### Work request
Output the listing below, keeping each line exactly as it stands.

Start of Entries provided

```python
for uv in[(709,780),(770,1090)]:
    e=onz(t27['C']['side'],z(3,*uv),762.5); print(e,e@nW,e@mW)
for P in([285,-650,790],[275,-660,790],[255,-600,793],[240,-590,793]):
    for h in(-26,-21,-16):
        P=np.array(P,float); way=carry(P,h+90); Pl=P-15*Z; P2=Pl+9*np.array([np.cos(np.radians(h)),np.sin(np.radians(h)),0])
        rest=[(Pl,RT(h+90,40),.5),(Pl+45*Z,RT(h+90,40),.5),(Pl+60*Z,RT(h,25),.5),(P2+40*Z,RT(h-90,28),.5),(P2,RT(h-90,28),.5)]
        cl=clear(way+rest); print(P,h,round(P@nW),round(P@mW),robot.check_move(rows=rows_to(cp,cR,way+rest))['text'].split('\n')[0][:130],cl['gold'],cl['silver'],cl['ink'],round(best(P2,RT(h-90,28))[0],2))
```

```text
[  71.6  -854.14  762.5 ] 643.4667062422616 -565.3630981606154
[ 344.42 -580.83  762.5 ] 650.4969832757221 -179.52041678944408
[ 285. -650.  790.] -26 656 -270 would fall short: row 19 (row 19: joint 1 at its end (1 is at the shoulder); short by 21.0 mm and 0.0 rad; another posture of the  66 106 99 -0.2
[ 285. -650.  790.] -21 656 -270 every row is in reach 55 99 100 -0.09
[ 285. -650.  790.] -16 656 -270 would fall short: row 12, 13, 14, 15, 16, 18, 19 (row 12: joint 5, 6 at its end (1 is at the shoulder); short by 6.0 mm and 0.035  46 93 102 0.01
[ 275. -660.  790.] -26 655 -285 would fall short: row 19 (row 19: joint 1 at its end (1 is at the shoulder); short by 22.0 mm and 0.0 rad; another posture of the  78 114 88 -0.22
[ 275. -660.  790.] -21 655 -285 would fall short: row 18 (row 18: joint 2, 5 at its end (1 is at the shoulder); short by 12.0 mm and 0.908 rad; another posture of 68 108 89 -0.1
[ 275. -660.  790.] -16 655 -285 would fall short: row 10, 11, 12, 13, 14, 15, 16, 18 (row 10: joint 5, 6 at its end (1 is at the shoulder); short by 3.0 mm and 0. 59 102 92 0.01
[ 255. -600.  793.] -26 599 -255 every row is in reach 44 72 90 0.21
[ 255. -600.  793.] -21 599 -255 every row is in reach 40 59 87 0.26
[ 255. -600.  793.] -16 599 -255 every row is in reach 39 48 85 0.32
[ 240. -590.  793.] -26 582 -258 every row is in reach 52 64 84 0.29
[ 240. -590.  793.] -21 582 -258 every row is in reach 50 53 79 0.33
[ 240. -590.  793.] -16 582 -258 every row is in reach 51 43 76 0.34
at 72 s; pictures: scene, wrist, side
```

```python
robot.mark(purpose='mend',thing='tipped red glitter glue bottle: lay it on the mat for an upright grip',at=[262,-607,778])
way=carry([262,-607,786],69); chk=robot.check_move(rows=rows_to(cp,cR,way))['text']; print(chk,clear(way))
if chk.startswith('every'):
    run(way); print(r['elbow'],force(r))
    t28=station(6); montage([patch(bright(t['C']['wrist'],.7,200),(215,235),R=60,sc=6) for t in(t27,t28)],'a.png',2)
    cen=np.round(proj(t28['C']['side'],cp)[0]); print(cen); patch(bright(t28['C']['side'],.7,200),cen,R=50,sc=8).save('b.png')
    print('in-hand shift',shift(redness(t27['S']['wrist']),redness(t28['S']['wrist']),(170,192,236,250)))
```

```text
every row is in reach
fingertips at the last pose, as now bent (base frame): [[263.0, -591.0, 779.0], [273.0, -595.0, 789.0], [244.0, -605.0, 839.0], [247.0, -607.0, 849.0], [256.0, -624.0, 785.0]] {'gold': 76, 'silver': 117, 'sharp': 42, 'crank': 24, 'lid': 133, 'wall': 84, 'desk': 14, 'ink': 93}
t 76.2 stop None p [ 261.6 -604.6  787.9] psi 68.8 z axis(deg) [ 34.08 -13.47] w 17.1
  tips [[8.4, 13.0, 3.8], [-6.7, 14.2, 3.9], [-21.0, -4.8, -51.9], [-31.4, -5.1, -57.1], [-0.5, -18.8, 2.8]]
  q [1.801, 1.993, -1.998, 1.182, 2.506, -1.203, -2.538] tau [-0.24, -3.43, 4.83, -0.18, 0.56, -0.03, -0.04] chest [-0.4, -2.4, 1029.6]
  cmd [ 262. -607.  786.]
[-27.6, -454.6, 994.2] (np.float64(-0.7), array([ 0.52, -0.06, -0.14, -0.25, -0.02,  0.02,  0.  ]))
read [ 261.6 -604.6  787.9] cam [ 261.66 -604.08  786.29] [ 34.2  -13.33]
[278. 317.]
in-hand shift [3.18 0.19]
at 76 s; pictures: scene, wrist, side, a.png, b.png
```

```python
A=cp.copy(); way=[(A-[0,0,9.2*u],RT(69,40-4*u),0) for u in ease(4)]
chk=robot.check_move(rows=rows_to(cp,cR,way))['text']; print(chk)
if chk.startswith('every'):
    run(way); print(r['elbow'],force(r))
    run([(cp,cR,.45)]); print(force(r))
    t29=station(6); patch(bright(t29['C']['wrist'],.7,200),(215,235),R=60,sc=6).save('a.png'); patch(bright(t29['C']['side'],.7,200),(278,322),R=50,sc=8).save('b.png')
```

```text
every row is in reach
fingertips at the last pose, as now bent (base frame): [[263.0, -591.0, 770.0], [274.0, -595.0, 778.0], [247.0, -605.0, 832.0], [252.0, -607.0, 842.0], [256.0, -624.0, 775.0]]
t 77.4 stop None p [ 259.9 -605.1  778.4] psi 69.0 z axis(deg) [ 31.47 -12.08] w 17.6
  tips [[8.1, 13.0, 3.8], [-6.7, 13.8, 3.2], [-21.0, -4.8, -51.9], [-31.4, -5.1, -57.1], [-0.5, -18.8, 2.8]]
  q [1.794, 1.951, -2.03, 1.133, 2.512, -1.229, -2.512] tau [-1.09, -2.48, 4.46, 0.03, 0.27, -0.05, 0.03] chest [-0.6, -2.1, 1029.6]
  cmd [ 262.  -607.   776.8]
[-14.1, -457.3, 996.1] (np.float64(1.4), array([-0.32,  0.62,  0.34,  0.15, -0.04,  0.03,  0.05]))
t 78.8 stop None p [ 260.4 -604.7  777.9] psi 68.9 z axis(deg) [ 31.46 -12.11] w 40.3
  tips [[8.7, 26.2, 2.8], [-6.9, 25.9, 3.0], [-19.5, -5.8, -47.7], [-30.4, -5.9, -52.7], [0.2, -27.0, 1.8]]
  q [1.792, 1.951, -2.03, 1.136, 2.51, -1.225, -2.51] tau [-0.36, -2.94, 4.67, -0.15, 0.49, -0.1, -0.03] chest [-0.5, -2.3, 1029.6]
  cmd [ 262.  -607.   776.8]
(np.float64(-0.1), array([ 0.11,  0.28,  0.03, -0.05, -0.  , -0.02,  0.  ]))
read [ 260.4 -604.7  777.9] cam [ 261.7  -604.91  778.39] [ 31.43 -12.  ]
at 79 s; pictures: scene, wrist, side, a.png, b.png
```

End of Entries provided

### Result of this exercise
```python
for uv in[(709,780),(770,1090)]:
    e=onz(t27['C']['side'],z(3,*uv),762.5); print(e,e@nW,e@mW)
for P in([285,-650,790],[275,-660,790],[255,-600,793],[240,-590,793]):
    for h in(-26,-21,-16):
        P=np.array(P,float); way=carry(P,h+90); Pl=P-15*Z; P2=Pl+9*np.array([np.cos(np.radians(h)),np.sin(np.radians(h)),0])
        rest=[(Pl,RT(h+90,40),.5),(Pl+45*Z,RT(h+90,40),.5),(Pl+60*Z,RT(h,25),.5),(P2+40*Z,RT(h-90,28),.5),(P2,RT(h-90,28),.5)]
        cl=clear(way+rest); print(P,h,round(P@nW),round(P@mW),robot.check_move(rows=rows_to(cp,cR,way+rest))['text'].split('\n')[0][:130],cl['gold'],cl['silver'],cl['ink'],round(best(P2,RT(h-90,28))[0],2))
```

```text
[  71.6  -854.14  762.5 ] 643.4667062422616 -565.3630981606154
[ 344.42 -580.83  762.5 ] 650.4969832757221 -179.52041678944408
[ 285. -650.  790.] -26 656 -270 would fall short: row 19 (row 19: joint 1 at its end (1 is at the shoulder); short by 21.0 mm and 0.0 rad; another posture of the  66 106 99 -0.2
[ 285. -650.  790.] -21 656 -270 every row is in reach 55 99 100 -0.09
[ 285. -650.  790.] -16 656 -270 would fall short: row 12, 13, 14, 15, 16, 18, 19 (row 12: joint 5, 6 at its end (1 is at the shoulder); short by 6.0 mm and 0.035  46 93 102 0.01
[ 275. -660.  790.] -26 655 -285 would fall short: row 19 (row 19: joint 1 at its end (1 is at the shoulder); short by 22.0 mm and 0.0 rad; another posture of the  78 114 88 -0.22
[ 275. -660.  790.] -21 655 -285 would fall short: row 18 (row 18: joint 2, 5 at its end (1 is at the shoulder); short by 12.0 mm and 0.908 rad; another posture of 68 108 89 -0.1
[ 275. -660.  790.] -16 655 -285 would fall short: row 10, 11, 12, 13, 14, 15, 16, 18 (row 10: joint 5, 6 at its end (1 is at the shoulder); short by 3.0 mm and 0. 59 102 92 0.01
[ 255. -600.  793.] -26 599 -255 every row is in reach 44 72 90 0.21
[ 255. -600.  793.] -21 599 -255 every row is in reach 40 59 87 0.26
[ 255. -600.  793.] -16 599 -255 every row is in reach 39 48 85 0.32
[ 240. -590.  793.] -26 582 -258 every row is in reach 52 64 84 0.29
[ 240. -590.  793.] -21 582 -258 every row is in reach 50 53 79 0.33
[ 240. -590.  793.] -16 582 -258 every row is in reach 51 43 76 0.34
at 72 s; pictures: scene, wrist, side
```

```python
robot.mark(purpose='mend',thing='tipped red glitter glue bottle: lay it on the mat for an upright grip',at=[262,-607,778])
way=carry([262,-607,786],69); chk=robot.check_move(rows=rows_to(cp,cR,way))['text']; print(chk,clear(way))
if chk.startswith('every'):
    run(way); print(r['elbow'],force(r))
    t28=station(6); montage([patch(bright(t['C']['wrist'],.7,200),(215,235),R=60,sc=6) for t in(t27,t28)],'a.png',2)
    cen=np.round(proj(t28['C']['side'],cp)[0]); print(cen); patch(bright(t28['C']['side'],.7,200),cen,R=50,sc=8).save('b.png')
    print('in-hand shift',shift(redness(t27['S']['wrist']),redness(t28['S']['wrist']),(170,192,236,250)))
```

```text
every row is in reach
fingertips at the last pose, as now bent (base frame): [[263.0, -591.0, 779.0], [273.0, -595.0, 789.0], [244.0, -605.0, 839.0], [247.0, -607.0, 849.0], [256.0, -624.0, 785.0]] {'gold': 76, 'silver': 117, 'sharp': 42, 'crank': 24, 'lid': 133, 'wall': 84, 'desk': 14, 'ink': 93}
t 76.2 stop None p [ 261.6 -604.6  787.9] psi 68.8 z axis(deg) [ 34.08 -13.47] w 17.1
  tips [[8.4, 13.0, 3.8], [-6.7, 14.2, 3.9], [-21.0, -4.8, -51.9], [-31.4, -5.1, -57.1], [-0.5, -18.8, 2.8]]
  q [1.801, 1.993, -1.998, 1.182, 2.506, -1.203, -2.538] tau [-0.24, -3.43, 4.83, -0.18, 0.56, -0.03, -0.04] chest [-0.4, -2.4, 1029.6]
  cmd [ 262. -607.  786.]
[-27.6, -454.6, 994.2] (np.float64(-0.7), array([ 0.52, -0.06, -0.14, -0.25, -0.02,  0.02,  0.  ]))
read [ 261.6 -604.6  787.9] cam [ 261.66 -604.08  786.29] [ 34.2  -13.33]
[278. 317.]
in-hand shift [3.18 0.19]
at 76 s; pictures: scene, wrist, side, a.png, b.png
```

```python
A=cp.copy(); way=[(A-[0,0,9.2*u],RT(69,40-4*u),0) for u in ease(4)]
chk=robot.check_move(rows=rows_to(cp,cR,way))['text']; print(chk)
if chk.startswith('every'):
    run(way); print(r['elbow'],force(r))
    run([(cp,cR,.45)]); print(force(r))
    t29=station(6); patch(bright(t29['C']['wrist'],.7,200),(215,235),R=60,sc=6).save('a.png'); patch(bright(t29['C']['side'],.7,200),(278,322),R=50,sc=8).save('b.png')
```

```text
every row is in reach
fingertips at the last pose, as now bent (base frame): [[263.0, -591.0, 770.0], [274.0, -595.0, 778.0], [247.0, -605.0, 832.0], [252.0, -607.0, 842.0], [256.0, -624.0, 775.0]]
t 77.4 stop None p [ 259.9 -605.1  778.4] psi 69.0 z axis(deg) [ 31.47 -12.08] w 17.6
  tips [[8.1, 13.0, 3.8], [-6.7, 13.8, 3.2], [-21.0, -4.8, -51.9], [-31.4, -5.1, -57.1], [-0.5, -18.8, 2.8]]
  q [1.794, 1.951, -2.03, 1.133, 2.512, -1.229, -2.512] tau [-1.09, -2.48, 4.46, 0.03, 0.27, -0.05, 0.03] chest [-0.6, -2.1, 1029.6]
  cmd [ 262.  -607.   776.8]
[-14.1, -457.3, 996.1] (np.float64(1.4), array([-0.32,  0.62,  0.34,  0.15, -0.04,  0.03,  0.05]))
t 78.8 stop None p [ 260.4 -604.7  777.9] psi 68.9 z axis(deg) [ 31.46 -12.11] w 40.3
  tips [[8.7, 26.2, 2.8], [-6.9, 25.9, 3.0], [-19.5, -5.8, -47.7], [-30.4, -5.9, -52.7], [0.2, -27.0, 1.8]]
  q [1.792, 1.951, -2.03, 1.136, 2.51, -1.225, -2.51] tau [-0.36, -2.94, 4.67, -0.15, 0.49, -0.1, -0.03] chest [-0.5, -2.3, 1029.6]
  cmd [ 262.  -607.   776.8]
(np.float64(-0.1), array([ 0.11,  0.28,  0.03, -0.05, -0.  , -0.02,  0.  ]))
read [ 260.4 -604.7  777.9] cam [ 261.7  -604.91  778.39] [ 31.43 -12.  ]
at 79 s; pictures: scene, wrist, side, a.png, b.png
```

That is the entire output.